Onlangs heeft de lokale staf van de Surinaamse ambassade in Jakarta een brief gestuurd naar minister van Winston Lackin van Buitenlandse Zaken, waarin ze haar misnoegen uit over de onheuse behandeling die zij ervaren onder leiding van ambassadeur Amina Pardi en de overige Surinaamse diplomaten. Naar aanleiding daarvan is er ook een reactie gekomen van de minister van buitenlandse zaken van Indonesië. Uit de brief kan gehaald worden dat de Surinaamse ambassade in Jakarta haar immuniteit en privileges op spel heeft gezet door de wijze waarop zij het lokaal personeel behandelt. Het gaat in deze om de secretaris/administratieve medewerker, een protocol medewerker, een bode/chauffeur en een schoonmaker.

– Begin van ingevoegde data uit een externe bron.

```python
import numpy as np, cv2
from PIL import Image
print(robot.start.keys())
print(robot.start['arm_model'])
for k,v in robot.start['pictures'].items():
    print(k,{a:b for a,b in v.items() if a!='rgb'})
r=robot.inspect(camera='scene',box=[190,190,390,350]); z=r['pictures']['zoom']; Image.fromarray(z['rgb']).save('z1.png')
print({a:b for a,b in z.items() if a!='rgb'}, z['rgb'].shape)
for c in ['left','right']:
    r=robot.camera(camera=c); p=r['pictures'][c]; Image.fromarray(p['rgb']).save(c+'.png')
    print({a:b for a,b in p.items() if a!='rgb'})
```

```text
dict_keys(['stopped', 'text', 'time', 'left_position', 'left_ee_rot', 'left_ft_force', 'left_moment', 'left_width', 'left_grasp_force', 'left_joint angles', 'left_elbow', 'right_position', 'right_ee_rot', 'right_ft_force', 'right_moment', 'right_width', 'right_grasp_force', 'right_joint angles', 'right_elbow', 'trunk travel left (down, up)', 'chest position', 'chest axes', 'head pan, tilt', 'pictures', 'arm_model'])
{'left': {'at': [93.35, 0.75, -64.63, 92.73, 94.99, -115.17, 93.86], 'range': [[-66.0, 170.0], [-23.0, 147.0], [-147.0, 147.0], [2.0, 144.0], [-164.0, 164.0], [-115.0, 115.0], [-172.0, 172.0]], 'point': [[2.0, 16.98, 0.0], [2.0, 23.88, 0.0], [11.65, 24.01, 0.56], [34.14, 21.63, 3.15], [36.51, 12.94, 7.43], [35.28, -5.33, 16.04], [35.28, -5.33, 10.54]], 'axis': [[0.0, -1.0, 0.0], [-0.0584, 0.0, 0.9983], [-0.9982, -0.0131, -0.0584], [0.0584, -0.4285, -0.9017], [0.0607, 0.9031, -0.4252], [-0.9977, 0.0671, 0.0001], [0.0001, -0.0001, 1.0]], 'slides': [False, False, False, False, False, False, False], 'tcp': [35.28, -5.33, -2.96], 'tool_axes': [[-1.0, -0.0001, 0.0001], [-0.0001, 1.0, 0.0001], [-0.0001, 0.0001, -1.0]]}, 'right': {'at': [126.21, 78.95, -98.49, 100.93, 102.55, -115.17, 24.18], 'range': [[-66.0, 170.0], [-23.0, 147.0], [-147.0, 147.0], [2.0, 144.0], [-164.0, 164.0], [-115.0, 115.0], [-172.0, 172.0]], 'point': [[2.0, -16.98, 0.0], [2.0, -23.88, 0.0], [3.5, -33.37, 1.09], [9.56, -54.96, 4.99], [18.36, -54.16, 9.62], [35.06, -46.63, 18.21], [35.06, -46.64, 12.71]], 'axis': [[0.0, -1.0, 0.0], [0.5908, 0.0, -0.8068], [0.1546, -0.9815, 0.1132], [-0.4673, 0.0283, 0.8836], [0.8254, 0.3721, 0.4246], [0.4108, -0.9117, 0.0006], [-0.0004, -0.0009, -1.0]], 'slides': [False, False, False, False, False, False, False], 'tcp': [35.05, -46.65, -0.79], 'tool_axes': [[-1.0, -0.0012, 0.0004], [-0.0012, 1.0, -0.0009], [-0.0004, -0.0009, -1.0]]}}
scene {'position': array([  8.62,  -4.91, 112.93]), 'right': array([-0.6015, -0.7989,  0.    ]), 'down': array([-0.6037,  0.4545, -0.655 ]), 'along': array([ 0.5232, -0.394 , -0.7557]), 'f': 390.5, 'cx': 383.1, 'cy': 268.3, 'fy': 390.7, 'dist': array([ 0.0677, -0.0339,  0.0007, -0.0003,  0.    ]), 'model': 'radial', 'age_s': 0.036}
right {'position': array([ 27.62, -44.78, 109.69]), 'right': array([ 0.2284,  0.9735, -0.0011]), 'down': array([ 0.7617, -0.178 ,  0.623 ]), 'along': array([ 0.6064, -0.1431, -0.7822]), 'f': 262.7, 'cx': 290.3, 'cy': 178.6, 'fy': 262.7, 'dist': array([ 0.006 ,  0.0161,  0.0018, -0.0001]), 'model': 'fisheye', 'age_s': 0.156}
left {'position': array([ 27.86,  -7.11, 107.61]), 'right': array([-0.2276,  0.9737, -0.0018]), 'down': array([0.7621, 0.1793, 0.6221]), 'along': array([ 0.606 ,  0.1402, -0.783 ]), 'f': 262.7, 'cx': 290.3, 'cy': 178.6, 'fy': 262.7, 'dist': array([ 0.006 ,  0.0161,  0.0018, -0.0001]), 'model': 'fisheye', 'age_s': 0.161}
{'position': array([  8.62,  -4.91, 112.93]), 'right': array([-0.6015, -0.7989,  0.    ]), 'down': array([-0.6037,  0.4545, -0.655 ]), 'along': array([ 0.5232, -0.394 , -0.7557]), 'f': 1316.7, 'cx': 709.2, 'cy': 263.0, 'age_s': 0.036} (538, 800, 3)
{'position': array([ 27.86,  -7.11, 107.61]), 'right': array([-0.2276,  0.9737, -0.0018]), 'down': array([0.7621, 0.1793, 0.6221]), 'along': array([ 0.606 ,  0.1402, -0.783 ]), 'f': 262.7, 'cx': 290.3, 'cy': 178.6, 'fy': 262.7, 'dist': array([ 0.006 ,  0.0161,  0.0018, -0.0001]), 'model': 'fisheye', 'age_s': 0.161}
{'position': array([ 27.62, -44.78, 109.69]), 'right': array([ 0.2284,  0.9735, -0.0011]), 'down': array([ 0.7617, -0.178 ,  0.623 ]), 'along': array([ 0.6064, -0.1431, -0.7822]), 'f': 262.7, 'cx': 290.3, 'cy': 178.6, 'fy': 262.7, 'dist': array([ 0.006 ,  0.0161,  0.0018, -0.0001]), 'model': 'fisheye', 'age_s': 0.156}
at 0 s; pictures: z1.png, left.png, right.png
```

In het schrijven dienen zij een formele klacht in tegen ambassadeur Pardi. Zij wordt verweten tegen de arbeidswetgeving van Indonesië te handelen, waarbij er geen schriftelijke contracten dan wel verlengingen aan de staf is aangeboden. Er is in strijd met de wetgeving ook geen sociale verzekering voor hen afgesloten. De staf krijgt ook geen overwerkvergoeding uitbetaald. Daarnaast geeft het personeel aan dat zij sedert 2009 geen loonsverhoging heeft ontvangen. In het schrijven is ook opgenomen dat ambassadeur Pardi sedert 2012 op deze zaken is gewezen, echter heeft zij nimmer gereageerd. Het personeel heeft inmiddels uit krantenberichten vernomen dat de ambassadeur in 2014 vertrekt. Zij hopen door middel van deze klacht dat de ambassadeur alsnog haar verantwoordelijkheid oppakt en nog voor vertrek uit Indonesië haar nalatigheid goedmaakt.
Imagoschade voor Suriname
Dit is het tweede schandaal binnen korte tijd. Eerder is bekend geworden dat de Surinaamse ambassade in India ook voor de high court in Delhi is gedagvaard. Ook hier betreft het de wijze waarop de ambassadeur, Ashna Kanhai, het lokaal personeel behandelt. Beide situaties geven aan dat de ambassadeurs Pardi en Kanhai blijk hebben gegeven van grove miskenning van de rechten van het lokaal aangetrokken personeel. In de brief geeft het ministerie van buitenlandse zaken van Indonesië aan dat de botsing tussen de ambassade en het lokaal personeel te wijten is aan ‘dubbelzinnigheid’ van werkende staat tussen twee partijen. Verder zijn ze tot de conclusie gekomen dat het diplomatiek korps in strijd met het burgerlijk recht van dat land heeft gehandeld. Verder staat in de brief dat het schenden van het burgerlijk recht erin heeft geresulteerd dat de ambassade niet langer beschikt over de absolute immuniteit voor wat betreft de arbeidsvraagstukken. De redactie heeft getracht een reactie te krijgen van het ministerie van Buitenlandse Zaken hier. Echter is de minister uitlandig en een van de medewerkers wist de krant te vertellen dat zij niet bekend zijn met een soortgelijke brief.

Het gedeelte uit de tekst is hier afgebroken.